Usai tertutupnya portal antar dimensi di dasar Samudera Pasifik yang disebut The Breach pada penghujung Pacific Rim (2013), kita berasumsi bahwa dunia telah aman dari serangan Kaiju. Tidak ada lagi monster buas berukuran raksasa yang mengganggu ketentraman umat manusia. Tidak ada lagi gedung-gedung pencakar langit yang porak poranda. Dan paling penting, tidak ada lagi proses evakuasi sewaktu-sewaktu lantaran si Kaiju bengal mesti bertarung habis-habisan melawan robot tempur yang dikendalikan manusia-manusia terlatih, Jaeger, di tengah kota. Tapi saat film arahan Guillermo del Toro tersebut disambut hangat oleh penonton internasional (pendapatannya mencapai $400 juta lebih), para petinggi studio paham betul kalau mereka harus membuka kembali The Breach sehingga pertempuran antara Kaiju dengan Jaeger dimungkinkan untuk terjadi. Melewati masa pengembangan cukup bermasalah yang lantas membuat del Toro menyerahkan kursi penyutradaraan kepada Steven S. DeKnight (sebelumnya lebih aktif di dunia pertelevisian), sekuel bertajuk Pacific Rim Uprising akhirnya dirilis jelang usia perayaan ke-5 dari film pertama.
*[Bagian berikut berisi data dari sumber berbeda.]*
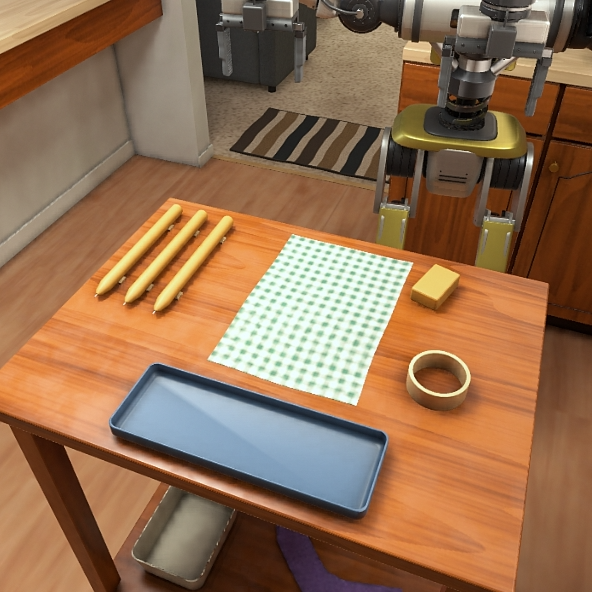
Sejumlah perombakan signifikan pun diterapkan seperti mengganti konfigurasi pemain dan merubah nada penceritaan menjadi jauh lebih ringan nan cerah alih-alih suram selayaknya si predesesor yang pada akhirnya memecah belah pendapat terhadap Pacific Rim Uprising menjadi dua kubu: love it or hate it

Guliran pengisahan Pacific Rim Uprising sendiri mengambil latar sepuluh tahun selepas peristiwa di film pertama. Pada saat itu, The Breach telah tertutup rapat, Kaiju tidak ditemukan berkeliaran mencari mangsa, dan bumi terbebas dari ancaman makhluk-makhluk asing yang ingin memusnahkan peradaban manusia. Dengan kata lain, damai sentosa. Menyadari bahwa pertempuran melawan Kaiju nyaris mustahil terjadi kembali, putra mendiang Stacker Pentecost yang mengorbankan nyawa demi menutup The Breach, Jake (John Boyega), memilih untuk hengkang dari Pan-Pacific Defense Corps (PPDC) dan menyambung hidup secara ilegal dengan menjual onderdil Jaeger ke pasar gelap. Berkat bisnisnya ini, Jake berkenalan dengan Amara Namani (Cailee Spaeny), remaja pemberontak yang mempunyai kemampuan mumpuni dalam merakit Jaeger dari barang rongsokan, dan berjumpa kembali dengan saudari tirinya, Mako Mori (Rinko Kikuchi), yang mengancam akan memenjarakan Jake apabila dia menolak menjadi instruktur di PPDC. Didorong oleh keterpaksaan, Jake dan Amara pun bertolak ke markas PPDC dengan misi utama sebatas terbebas dari jeratan hukum. Namun disaat mereka mengetahui bahwa posisi Jaeger tengah terancam oleh teknologi drone yang sedang dikembangkan oleh Shao Corporation milik Liwen Shao (Jing Tian) dan muncul Jaeger pengacau yang menciptakan malapetaka hebat, hati kecil Jake dan Amara pun terusik. Mereka rela berkorban nyawa demi mengalahkan musuh dengan menggunakan Jaeger yang masih tersisa di markas PPDC.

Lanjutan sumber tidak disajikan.